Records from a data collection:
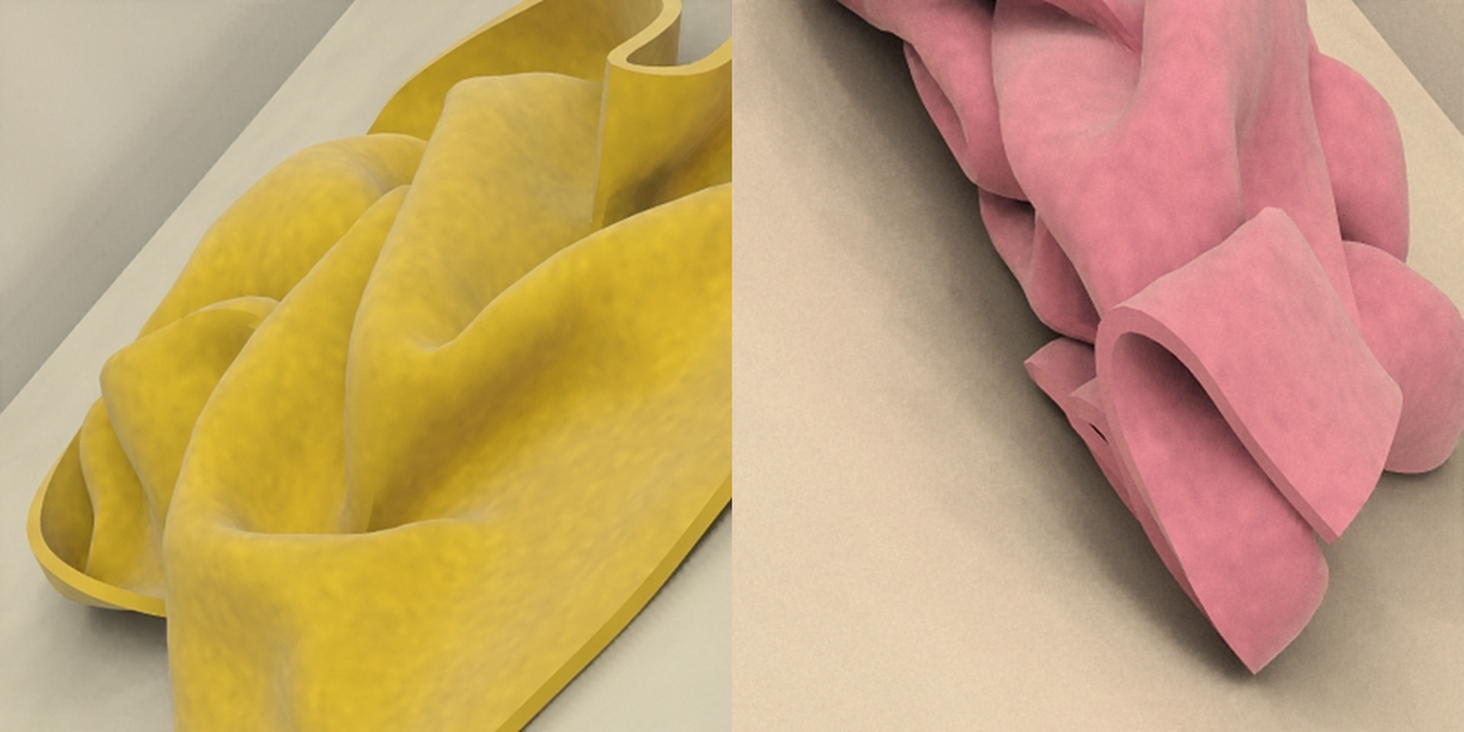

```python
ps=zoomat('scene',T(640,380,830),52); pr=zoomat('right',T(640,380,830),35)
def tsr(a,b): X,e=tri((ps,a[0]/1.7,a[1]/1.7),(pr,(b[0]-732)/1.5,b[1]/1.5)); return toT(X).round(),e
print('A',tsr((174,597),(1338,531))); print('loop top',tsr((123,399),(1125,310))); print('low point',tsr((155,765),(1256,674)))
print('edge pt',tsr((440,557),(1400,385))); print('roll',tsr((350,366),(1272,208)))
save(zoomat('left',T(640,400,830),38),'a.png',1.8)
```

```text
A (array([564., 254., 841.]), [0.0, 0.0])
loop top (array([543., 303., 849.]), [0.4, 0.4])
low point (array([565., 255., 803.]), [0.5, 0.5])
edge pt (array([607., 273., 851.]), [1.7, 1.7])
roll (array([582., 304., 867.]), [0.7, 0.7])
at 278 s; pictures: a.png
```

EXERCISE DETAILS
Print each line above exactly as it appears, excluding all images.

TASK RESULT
```python
ps=zoomat('scene',T(640,380,830),52); pr=zoomat('right',T(640,380,830),35)
def tsr(a,b): X,e=tri((ps,a[0]/1.7,a[1]/1.7),(pr,(b[0]-732)/1.5,b[1]/1.5)); return toT(X).round(),e
print('A',tsr((174,597),(1338,531))); print('loop top',tsr((123,399),(1125,310))); print('low point',tsr((155,765),(1256,674)))
print('edge pt',tsr((440,557),(1400,385))); print('roll',tsr((350,366),(1272,208)))
save(zoomat('left',T(640,400,830),38),'a.png',1.8)
```

```text
A (array([564., 254., 841.]), [0.0, 0.0])
loop top (array([543., 303., 849.]), [0.4, 0.4])
low point (array([565., 255., 803.]), [0.5, 0.5])
edge pt (array([607., 273., 851.]), [1.7, 1.7])
roll (array([582., 304., 867.]), [0.7, 0.7])
at 278 s; pictures: a.png
```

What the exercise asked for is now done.